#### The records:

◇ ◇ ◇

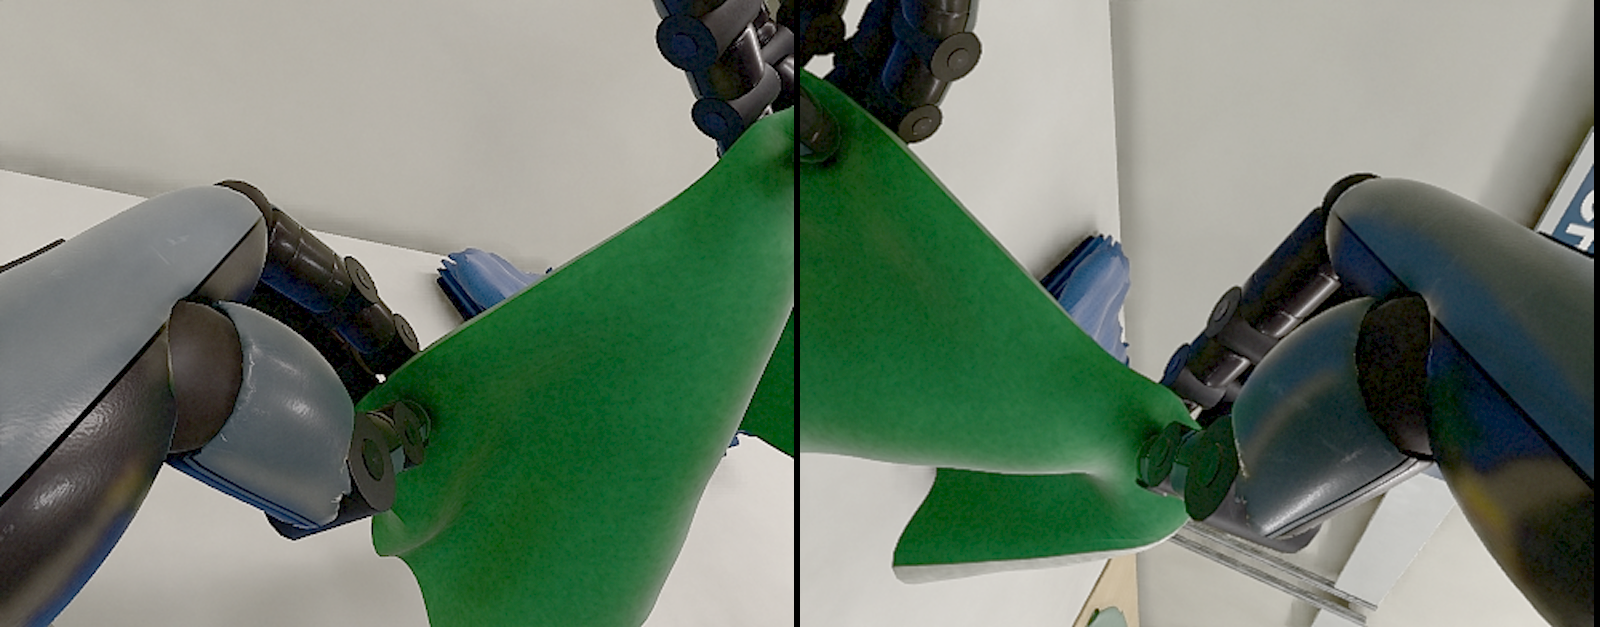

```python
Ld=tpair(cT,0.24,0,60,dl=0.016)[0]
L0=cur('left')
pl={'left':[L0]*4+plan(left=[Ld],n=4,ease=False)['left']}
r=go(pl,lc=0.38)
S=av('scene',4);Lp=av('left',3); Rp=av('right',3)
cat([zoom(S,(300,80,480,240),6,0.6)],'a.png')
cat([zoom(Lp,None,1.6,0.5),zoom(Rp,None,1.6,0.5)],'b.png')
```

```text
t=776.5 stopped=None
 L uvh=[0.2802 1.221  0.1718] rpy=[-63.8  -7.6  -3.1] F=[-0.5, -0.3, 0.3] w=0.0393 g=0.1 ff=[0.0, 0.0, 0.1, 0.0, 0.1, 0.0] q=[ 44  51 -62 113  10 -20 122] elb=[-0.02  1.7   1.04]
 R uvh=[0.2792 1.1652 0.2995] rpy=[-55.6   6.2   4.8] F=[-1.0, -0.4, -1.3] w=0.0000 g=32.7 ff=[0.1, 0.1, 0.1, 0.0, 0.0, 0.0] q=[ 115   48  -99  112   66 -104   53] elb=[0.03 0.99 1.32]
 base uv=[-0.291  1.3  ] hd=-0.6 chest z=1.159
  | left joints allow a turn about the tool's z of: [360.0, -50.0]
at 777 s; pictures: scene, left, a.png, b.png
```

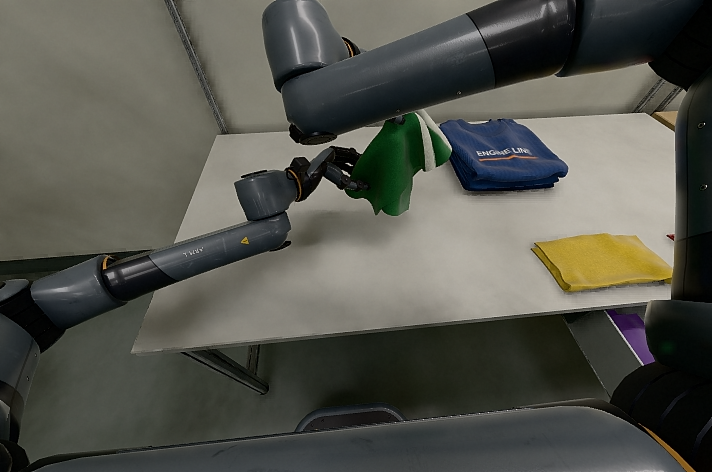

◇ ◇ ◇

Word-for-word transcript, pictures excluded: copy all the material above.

```python
Ld=tpair(cT,0.24,0,60,dl=0.016)[0]
L0=cur('left')
pl={'left':[L0]*4+plan(left=[Ld],n=4,ease=False)['left']}
r=go(pl,lc=0.38)
S=av('scene',4);Lp=av('left',3); Rp=av('right',3)
cat([zoom(S,(300,80,480,240),6,0.6)],'a.png')
cat([zoom(Lp,None,1.6,0.5),zoom(Rp,None,1.6,0.5)],'b.png')
```

```text
t=776.5 stopped=None
 L uvh=[0.2802 1.221  0.1718] rpy=[-63.8  -7.6  -3.1] F=[-0.5, -0.3, 0.3] w=0.0393 g=0.1 ff=[0.0, 0.0, 0.1, 0.0, 0.1, 0.0] q=[ 44  51 -62 113  10 -20 122] elb=[-0.02  1.7   1.04]
 R uvh=[0.2792 1.1652 0.2995] rpy=[-55.6   6.2   4.8] F=[-1.0, -0.4, -1.3] w=0.0000 g=32.7 ff=[0.1, 0.1, 0.1, 0.0, 0.0, 0.0] q=[ 115   48  -99  112   66 -104   53] elb=[0.03 0.99 1.32]
 base uv=[-0.291  1.3  ] hd=-0.6 chest z=1.159
  | left joints allow a turn about the tool's z of: [360.0, -50.0]
at 777 s; pictures: scene, left, a.png, b.png
```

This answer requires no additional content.